To encourage workers to quit smoking and lose weight, U-Haul is offering to waive its medical insurance copayments of $5 each biweekly pay period (for a single worker; $10 for one with a covered spouse) to those who don’t use tobacco in any form and meet weight guidelines.
“In general, financial incentives are still quite rare,” says David Gobble, associate director of the Institute for Health Promotion at Ball State University in Muncie, Ind. Of such incentives, cash bonuses are extremely rare and rebates on medical insurance the most common.
Healthchecks, not checks
Although rebates seem logical to many, it’s not always easy to put such a program into effect. “I think that tying health promotion participation to lower insurance costs would have a positive effect on our program,” says a health promotion manager at an oil organization. “I’ve suggested it to management several times since 1983, but they always have a problem with how you can prove that people aren’t smoking, or that they are exercising at home?”
“Some organizations want to prove or document everything, while others tend to take peoples’ words,” says Ed Stasica, cost-containment and health promotion consultant in Mount Prospect, Ill. “It really depends on the overall philosophy of the organization.” At present, more organizations than not seem to be relying on an honor system, with the worker simply filling out and signing a form to “prove” that he’s done the incentivized activity. Although most organizations do not do specific tests to see if the worker is telling the truth–like testing the blook of an alleged non-smoker for nicotine–it’s clear that, in the case of smoking and exercise, outright lying would almost certainly be visible in the overall general assessments periodically performed.

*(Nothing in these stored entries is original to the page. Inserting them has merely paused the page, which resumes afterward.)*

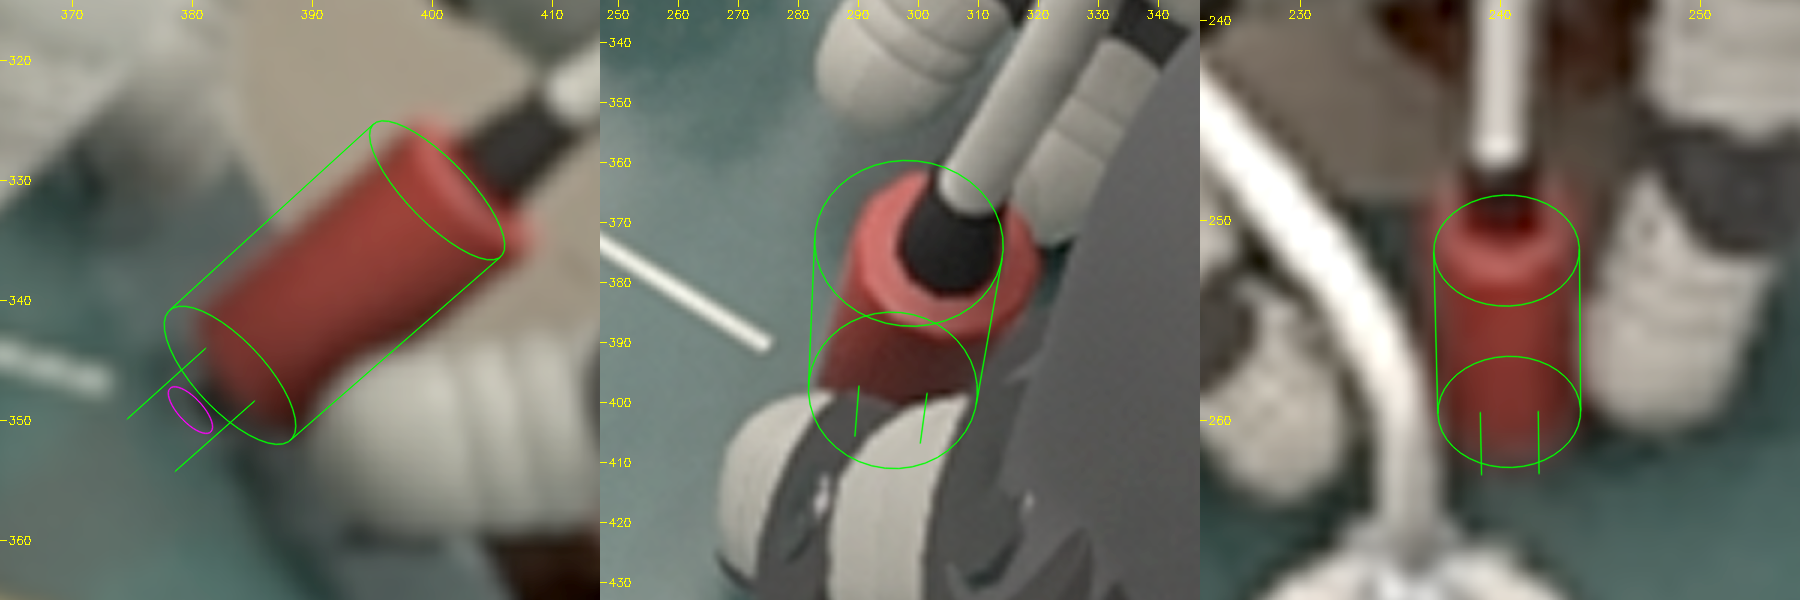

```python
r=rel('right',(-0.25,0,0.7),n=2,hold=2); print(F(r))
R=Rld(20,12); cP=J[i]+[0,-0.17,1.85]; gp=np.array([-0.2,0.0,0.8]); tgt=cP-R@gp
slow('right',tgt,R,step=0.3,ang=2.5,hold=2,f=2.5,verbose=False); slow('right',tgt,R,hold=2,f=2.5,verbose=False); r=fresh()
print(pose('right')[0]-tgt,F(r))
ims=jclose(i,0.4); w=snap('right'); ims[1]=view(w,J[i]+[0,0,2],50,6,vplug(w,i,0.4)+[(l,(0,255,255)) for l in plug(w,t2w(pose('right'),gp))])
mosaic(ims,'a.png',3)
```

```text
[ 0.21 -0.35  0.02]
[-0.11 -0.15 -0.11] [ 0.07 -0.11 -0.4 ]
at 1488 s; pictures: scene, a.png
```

Others, however, choose to sidestep the verification issue altogether. In the 50 programs it designed and administers, Health Advancement Services, which specializes in health risk assessment strategies, always offers incentives (frequently partial waiver of deductibles) strictly for participation in the health promotion program–not for performance. “One of our organizations is considering offering non-smokers a break on their medical insurance premium,” says CEO Sawyer. “But I’m recommending against it. How do you know he’s not smoking? Maybe he’s smoking on the weekend. If you’re trying to find out, then you’re a policeman.”
The Health Adavancement program typically consists of completing a questionnaire, going through a screening plus visiting an on-site nurse for an evaluation. That’s what the worker is rewarded for; after that, it’s up to that worker to take further action.

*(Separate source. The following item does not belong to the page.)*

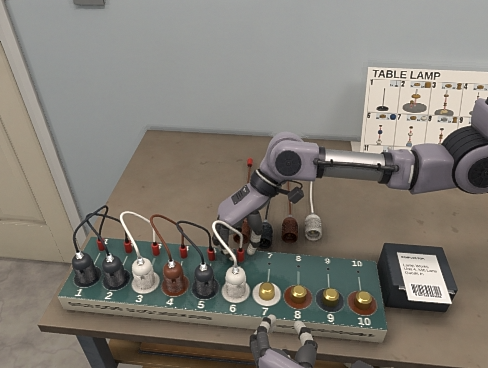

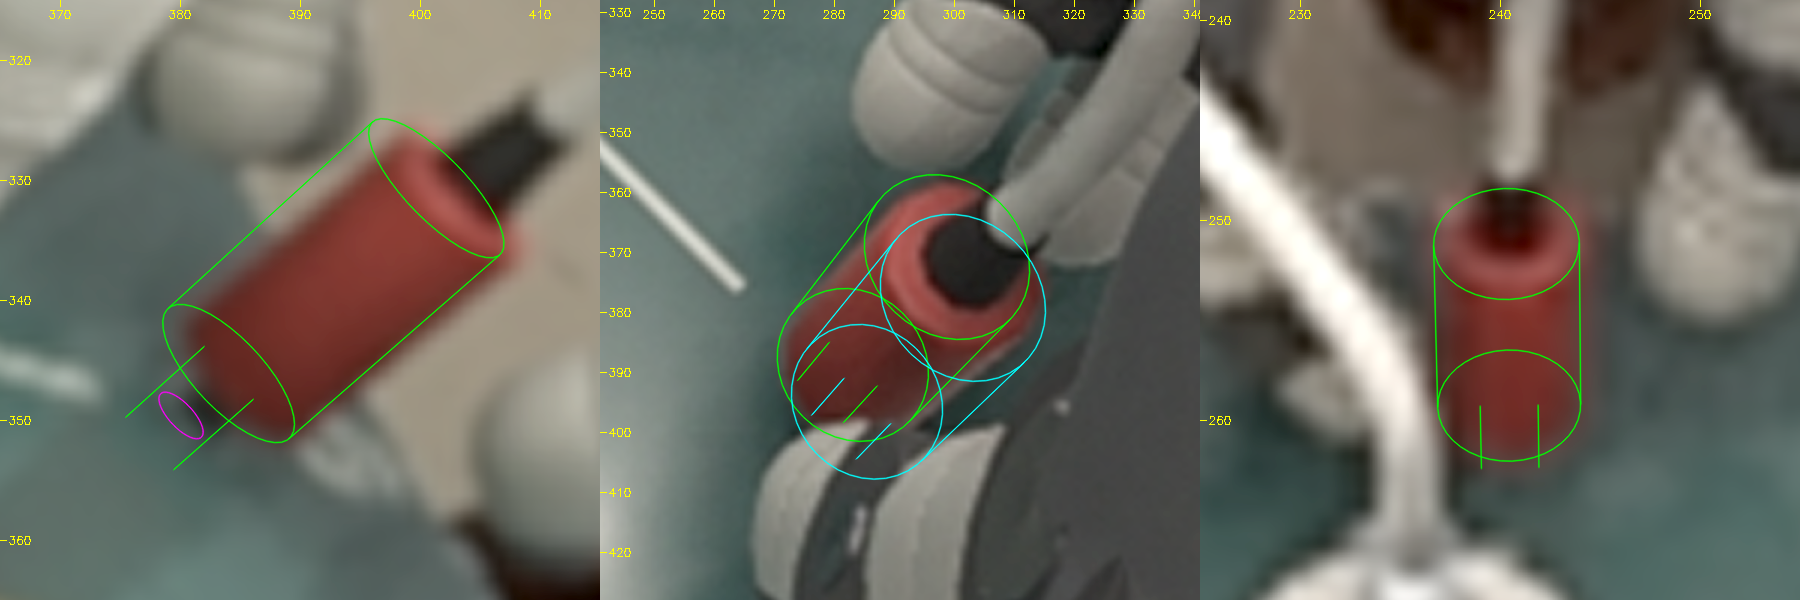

And the honor system works, Sawyer says, positive changes are visible in test results. At one site, for instance, 64% of workers tested had a cholesterol count of over 200 in 1989; in 1990 only 32% had those results.
Health Promotion: Can’t See the Forest for the Trees
In incentivized health promotion programs are such a great way to control healthcare costs, why don’t more organizations have them?” Most organizations have a short-sighted approach to cutting costs,” says Roger Reed of Keycare Health Resources. “They wan to do something that cuts costs today, not tomorrow.” Also, health promotion is a “soft” idea that doesn’t always sell well within the corporation. “I never use the term health promotion; it’s a system that doesn’t make sense to bean counters and executives,” says Bob Gorski a benefits directors at Whitman Corp., a Chicago-based Fortune 100 organization. He prefers “health risk management.” to describe his programs.
All agree, however, that interest in these types of programs is growing. “As medical insurance costs rise, the workers themselves will be demanding this,” says Ed Stasica.” I can envision an worker looking across the office and thinking ‘This guy is running up the healthcare costs. Is that fair?’ In the future, medical insurance will become like car insurance–if you have accidents, you pay more.”